CN: in depth discussion of poor mental health and suicide
Suicide is something that visits my thoughts frequently. Usually I can ignore it, or at least tolerate it, but sometimes it’s so loud that it completely occupies my mind, leaving no space for rationality. It’s moments like these that death becomes a comforting friend, and an escape from the chaos.
Since the first time I tried to take my own life, I’ve always felt it was important to leave my loved ones with one final conversation. One that they’ll have no opportunity to reply to but one that will hopefully provide some closure or, at the very least, an explanation.
The first time I wrote a suicide note, I was about 15. I don’t have this letter anymore, but it doesn’t really matter as I still remember the thoughts, feelings and sentiments that went into it. Looking back now, despite this being an awful time, I can’t help but laugh. I’d written a letter to each person that had a major impact on my life, and each letter was drenched in immaturity and teen angst. Some of the letters were heartfelt, where I told the individuals how much I loved them, how it wasn’t their fault and that they’d be better of without me. However, some of these letters were fuelled by minor misunderstandings. I called my friends, who I very much love, bitches and I told them that I hated them because they hated me and that they were fake so, not only would they be greeted by the death of a friend, but the death of a friend who had thought they were hated.
My most recent note was written over a year ago, and while there was definitely still an air of immaturity given that I was just approaching the end of my teenage years, it was much less dramatic and more tired.

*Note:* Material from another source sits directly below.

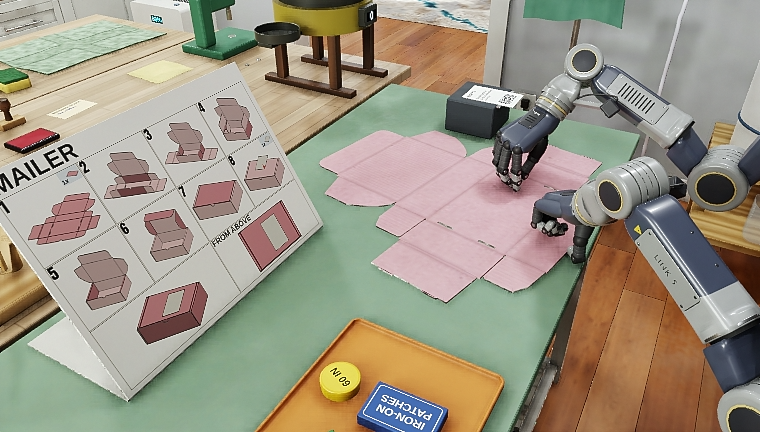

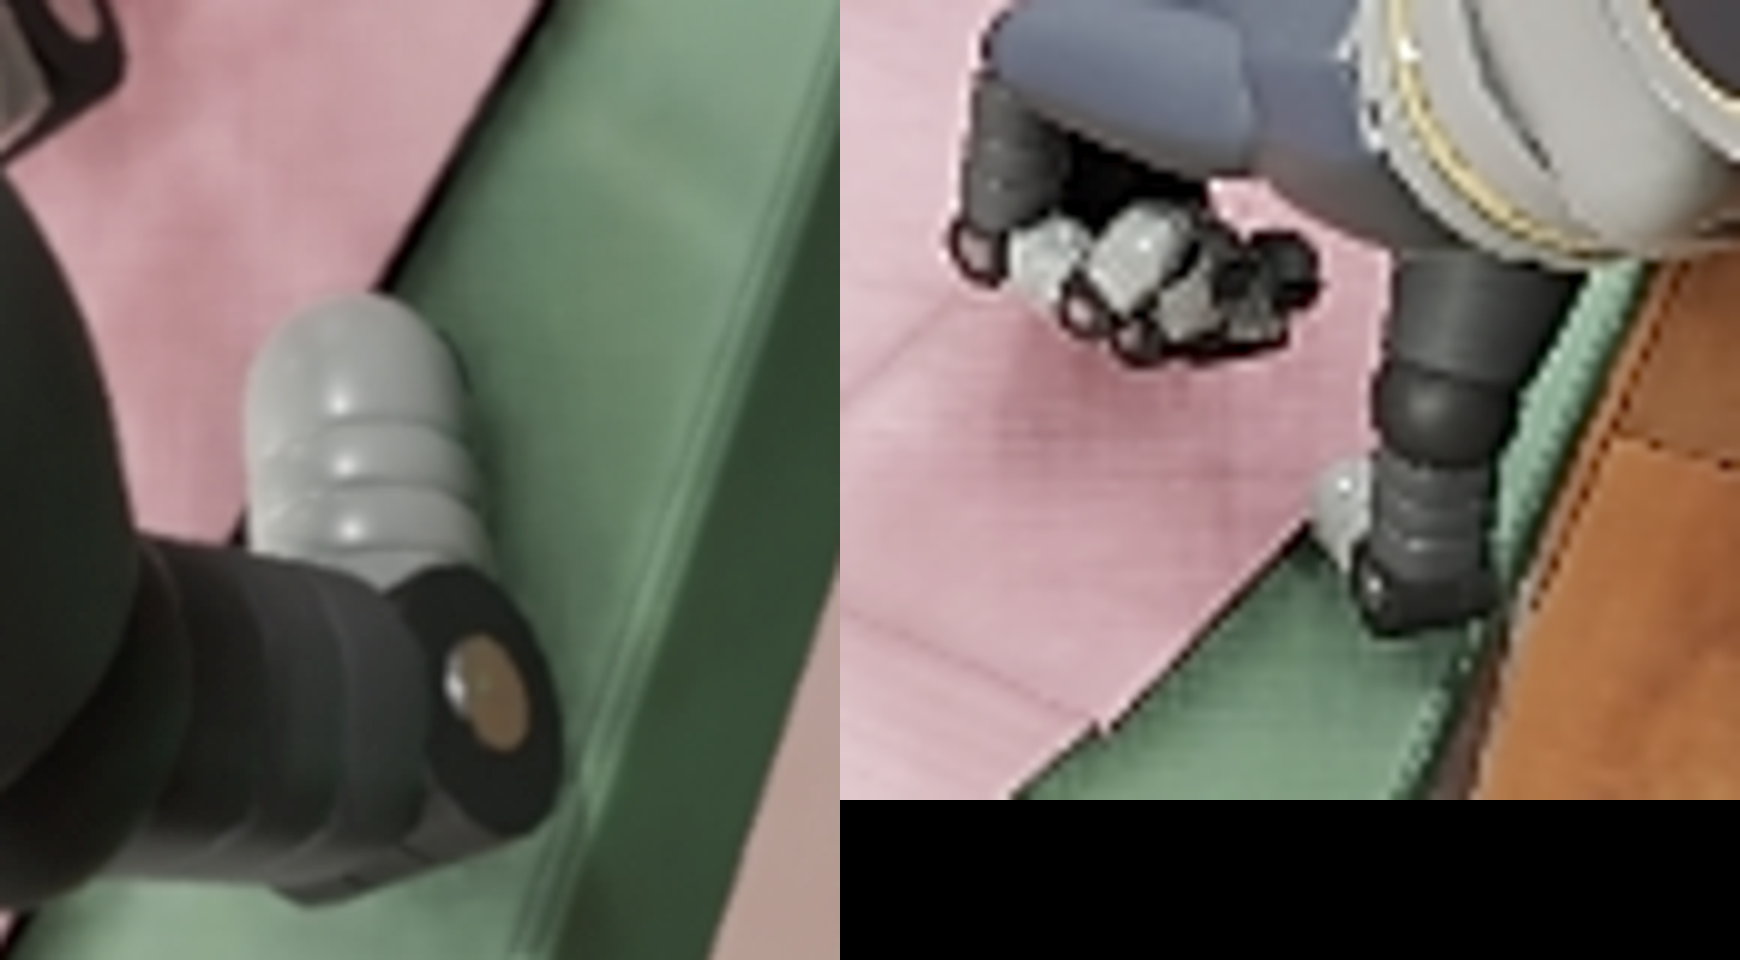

By this time, my mental health had been, and to some extent still is, controlling my life. Aside from hospital admissions and countless appointments, I had little to no trust from my family, short sleeves were seemingly out of the question owing to both my scars and my abysmal body image, my ability to focus was poor at best, and so much more. This, along with being told that these were the best years of my life, makes it easy to see why I’d be so tired of living and why the future just didn’t seem worth it. In my most recent suicide note I told my loved ones just how much I loved them, how this would be better that watching me suffer and, most importantly, how it wasn’t their fault.
Despite the obvious differences, the one thing that these letters have in common is the writing process. I’d imagine sitting down with every person I’d addressed a letter to, and I’d say the first things that came to mind so only my truest and deepest thoughts would be said. The whole process would leave me crying, as I imagine I would if I were to actually have any of these conversations face-to-face. Afterwards, I’d be completely drained. Not only was I expressing how I was feeling, but I was imagining how they’d feel too. What I think is most striking about that is, even after this process which left me physically and emotionally drained and with so much empathic concern, I was never put off because I still thought it would be the best option for everyone.
Looking back at my letters, I may have been misguided, and angsty, and completely senseless, but it was always done with the thought that everyone would be better off if I didn’t exist. While I hope I won’t have to write any more of these letters in the future, I do want to leave you with some final words:
Suicide isn’t selfish and don’t f***ing tell me otherwise.